After Tabby comes in with Tylenol and my release forms, I slowly creep out into the hallway, my bag slung over my shoulder. I don’t want Doctor Lee to see me leaving without Joseph, so I peer through the glass, waiting until he ducks into another room to make my escape.

I’m confident that even though my head is thumping like a drum, I’ll be fine. My vision isn’t double or blurred so I scurry out to the parking lot and head home. A part of me is sure that Joseph is okay, but we are in our forties now—anything can happen, and it’s really bothering me that he’s still not picking up.

I spent the whole drive home trying not to panic, reminding myself he just had a physical, and they’d given him a clean bill of health. But my mind was being vicious to me, remembering how my daddy had gone, fast and without warning. So, as I pull into the driveway, all I can think of is whether or not he’s alright.

I rush out of the car and toward our big, beautiful home—a ranch house in the hills—that we’d bought years and years ago, and I quickly scuttle inside.

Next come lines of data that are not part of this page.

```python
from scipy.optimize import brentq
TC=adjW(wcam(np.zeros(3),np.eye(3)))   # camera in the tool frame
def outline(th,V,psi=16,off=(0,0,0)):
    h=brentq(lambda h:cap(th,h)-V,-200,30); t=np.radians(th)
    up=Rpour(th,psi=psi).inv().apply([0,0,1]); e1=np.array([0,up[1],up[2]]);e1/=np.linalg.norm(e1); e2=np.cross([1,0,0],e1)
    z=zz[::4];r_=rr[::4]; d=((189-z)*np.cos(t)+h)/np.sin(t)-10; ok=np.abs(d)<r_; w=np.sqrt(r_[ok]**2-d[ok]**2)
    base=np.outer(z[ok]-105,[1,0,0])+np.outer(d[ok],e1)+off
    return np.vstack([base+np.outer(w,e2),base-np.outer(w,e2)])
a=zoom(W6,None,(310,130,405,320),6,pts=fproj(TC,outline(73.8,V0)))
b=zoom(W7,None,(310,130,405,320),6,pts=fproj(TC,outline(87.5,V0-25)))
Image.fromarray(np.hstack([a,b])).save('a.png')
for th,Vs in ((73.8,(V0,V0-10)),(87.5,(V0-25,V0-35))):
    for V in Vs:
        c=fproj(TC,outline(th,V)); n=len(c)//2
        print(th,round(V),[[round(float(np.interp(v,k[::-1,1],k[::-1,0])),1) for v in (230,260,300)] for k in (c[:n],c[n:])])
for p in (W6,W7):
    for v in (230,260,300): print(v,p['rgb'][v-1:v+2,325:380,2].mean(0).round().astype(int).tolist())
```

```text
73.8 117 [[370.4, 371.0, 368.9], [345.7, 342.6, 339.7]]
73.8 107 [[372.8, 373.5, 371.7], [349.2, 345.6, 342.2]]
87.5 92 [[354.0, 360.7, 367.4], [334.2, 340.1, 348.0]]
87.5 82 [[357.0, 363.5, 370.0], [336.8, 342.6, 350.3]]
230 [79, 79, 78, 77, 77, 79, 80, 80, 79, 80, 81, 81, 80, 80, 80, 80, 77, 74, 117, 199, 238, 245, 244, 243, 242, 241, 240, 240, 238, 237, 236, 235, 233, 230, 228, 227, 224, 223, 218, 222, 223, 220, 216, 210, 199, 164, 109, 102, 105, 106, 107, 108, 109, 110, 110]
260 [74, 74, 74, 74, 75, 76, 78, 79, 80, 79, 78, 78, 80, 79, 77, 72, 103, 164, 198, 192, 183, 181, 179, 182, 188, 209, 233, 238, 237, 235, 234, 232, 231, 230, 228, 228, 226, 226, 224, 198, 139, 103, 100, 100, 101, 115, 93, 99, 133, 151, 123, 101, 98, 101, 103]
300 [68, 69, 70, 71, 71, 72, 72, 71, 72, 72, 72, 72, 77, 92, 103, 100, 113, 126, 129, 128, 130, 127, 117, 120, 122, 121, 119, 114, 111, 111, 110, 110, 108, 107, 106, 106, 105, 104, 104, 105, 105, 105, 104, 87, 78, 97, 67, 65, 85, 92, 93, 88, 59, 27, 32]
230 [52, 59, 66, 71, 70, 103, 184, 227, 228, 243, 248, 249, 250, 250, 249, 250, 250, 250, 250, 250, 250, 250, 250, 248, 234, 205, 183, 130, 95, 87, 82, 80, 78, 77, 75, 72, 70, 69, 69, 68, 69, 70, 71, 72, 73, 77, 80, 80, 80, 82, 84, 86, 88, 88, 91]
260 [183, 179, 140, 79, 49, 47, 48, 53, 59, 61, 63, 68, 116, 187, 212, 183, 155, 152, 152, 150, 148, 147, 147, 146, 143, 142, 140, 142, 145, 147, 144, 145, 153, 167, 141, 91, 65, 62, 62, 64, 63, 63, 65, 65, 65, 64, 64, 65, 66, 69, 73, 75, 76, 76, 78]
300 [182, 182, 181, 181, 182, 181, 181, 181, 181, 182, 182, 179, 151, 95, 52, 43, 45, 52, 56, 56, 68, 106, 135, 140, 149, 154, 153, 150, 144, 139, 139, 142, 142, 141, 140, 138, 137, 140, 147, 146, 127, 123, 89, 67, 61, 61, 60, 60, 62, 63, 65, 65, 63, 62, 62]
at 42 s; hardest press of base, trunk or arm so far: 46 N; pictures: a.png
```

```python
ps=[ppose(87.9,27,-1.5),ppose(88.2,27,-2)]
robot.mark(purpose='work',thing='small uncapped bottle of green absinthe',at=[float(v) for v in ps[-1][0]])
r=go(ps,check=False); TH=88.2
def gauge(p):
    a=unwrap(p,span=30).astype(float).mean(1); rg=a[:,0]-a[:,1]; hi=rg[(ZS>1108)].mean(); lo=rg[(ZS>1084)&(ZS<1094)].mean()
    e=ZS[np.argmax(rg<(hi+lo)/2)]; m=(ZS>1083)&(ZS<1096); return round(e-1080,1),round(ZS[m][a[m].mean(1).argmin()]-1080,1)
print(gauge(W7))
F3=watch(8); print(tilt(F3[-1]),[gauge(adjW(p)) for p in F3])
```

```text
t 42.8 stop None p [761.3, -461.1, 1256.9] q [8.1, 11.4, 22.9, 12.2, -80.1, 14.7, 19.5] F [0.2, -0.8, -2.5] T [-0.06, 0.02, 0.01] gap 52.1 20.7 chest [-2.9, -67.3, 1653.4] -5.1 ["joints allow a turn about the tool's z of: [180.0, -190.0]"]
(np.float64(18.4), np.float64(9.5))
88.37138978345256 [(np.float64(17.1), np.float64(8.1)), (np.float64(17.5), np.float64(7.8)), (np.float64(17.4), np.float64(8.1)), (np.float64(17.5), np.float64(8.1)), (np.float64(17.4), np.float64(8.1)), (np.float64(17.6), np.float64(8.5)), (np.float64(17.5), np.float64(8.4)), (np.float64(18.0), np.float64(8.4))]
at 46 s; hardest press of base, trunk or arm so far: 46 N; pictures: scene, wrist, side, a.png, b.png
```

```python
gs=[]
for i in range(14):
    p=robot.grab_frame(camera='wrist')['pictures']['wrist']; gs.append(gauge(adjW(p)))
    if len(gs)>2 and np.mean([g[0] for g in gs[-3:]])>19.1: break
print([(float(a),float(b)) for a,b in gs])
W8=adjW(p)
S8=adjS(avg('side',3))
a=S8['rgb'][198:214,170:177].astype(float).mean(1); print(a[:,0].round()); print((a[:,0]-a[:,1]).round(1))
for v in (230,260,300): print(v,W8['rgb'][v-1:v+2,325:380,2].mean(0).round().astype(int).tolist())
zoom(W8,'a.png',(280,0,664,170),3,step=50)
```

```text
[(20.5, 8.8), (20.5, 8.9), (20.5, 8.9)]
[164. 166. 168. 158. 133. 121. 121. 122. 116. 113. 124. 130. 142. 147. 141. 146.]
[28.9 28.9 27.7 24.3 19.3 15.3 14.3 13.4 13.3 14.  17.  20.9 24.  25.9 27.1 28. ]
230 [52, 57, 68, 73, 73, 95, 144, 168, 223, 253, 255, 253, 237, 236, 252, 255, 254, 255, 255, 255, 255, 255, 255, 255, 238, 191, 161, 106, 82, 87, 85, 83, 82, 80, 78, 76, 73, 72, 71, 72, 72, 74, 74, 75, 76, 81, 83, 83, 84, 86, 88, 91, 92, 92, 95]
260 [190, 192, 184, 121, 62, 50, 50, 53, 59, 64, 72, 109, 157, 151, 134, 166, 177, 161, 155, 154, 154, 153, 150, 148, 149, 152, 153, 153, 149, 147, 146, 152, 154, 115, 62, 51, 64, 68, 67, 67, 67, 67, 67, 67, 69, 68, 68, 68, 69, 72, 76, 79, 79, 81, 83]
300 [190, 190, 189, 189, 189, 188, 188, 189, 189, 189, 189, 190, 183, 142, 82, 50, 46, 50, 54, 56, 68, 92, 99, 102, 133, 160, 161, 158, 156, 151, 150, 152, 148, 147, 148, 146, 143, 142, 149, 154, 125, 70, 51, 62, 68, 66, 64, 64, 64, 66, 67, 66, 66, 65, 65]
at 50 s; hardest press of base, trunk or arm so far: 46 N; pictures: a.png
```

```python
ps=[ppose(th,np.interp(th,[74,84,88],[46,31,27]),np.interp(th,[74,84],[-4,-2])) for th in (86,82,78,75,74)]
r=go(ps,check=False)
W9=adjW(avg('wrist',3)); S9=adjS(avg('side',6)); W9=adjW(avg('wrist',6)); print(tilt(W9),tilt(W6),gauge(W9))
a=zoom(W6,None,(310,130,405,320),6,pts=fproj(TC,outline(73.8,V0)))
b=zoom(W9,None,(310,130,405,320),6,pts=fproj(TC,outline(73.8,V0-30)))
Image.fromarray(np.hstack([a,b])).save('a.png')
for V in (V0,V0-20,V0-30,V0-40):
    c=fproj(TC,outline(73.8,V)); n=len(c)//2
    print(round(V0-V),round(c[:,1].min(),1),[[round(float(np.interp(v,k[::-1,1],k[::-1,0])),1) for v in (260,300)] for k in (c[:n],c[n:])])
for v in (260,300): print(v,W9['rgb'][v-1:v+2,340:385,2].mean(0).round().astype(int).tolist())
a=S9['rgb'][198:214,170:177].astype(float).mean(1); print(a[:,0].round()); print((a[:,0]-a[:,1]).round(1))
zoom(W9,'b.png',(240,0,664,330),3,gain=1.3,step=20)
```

Immediately, I’m hit by the scent of candles—warm apple pie to be exact, a scent that I buy in bulk whenever I can, my favorite.

It reminds me of being back home on the ranch with my folks in Kansas. The White Dahlia, named after my granny, memories of my mama in the kitchen making apple crisp and crumble. But Joseph has never been much of a candle burner himself. So, what’s he doing burning my stash?

“Honey?” I call out, and instead of an answer, I hear shuffling coming from the back hall leading to our room. “Honey, are you alright?” I ask, but still no answer, and my heart begins to pound as I get closer and closer to the doorway and hear muffled, almost urgent whispers.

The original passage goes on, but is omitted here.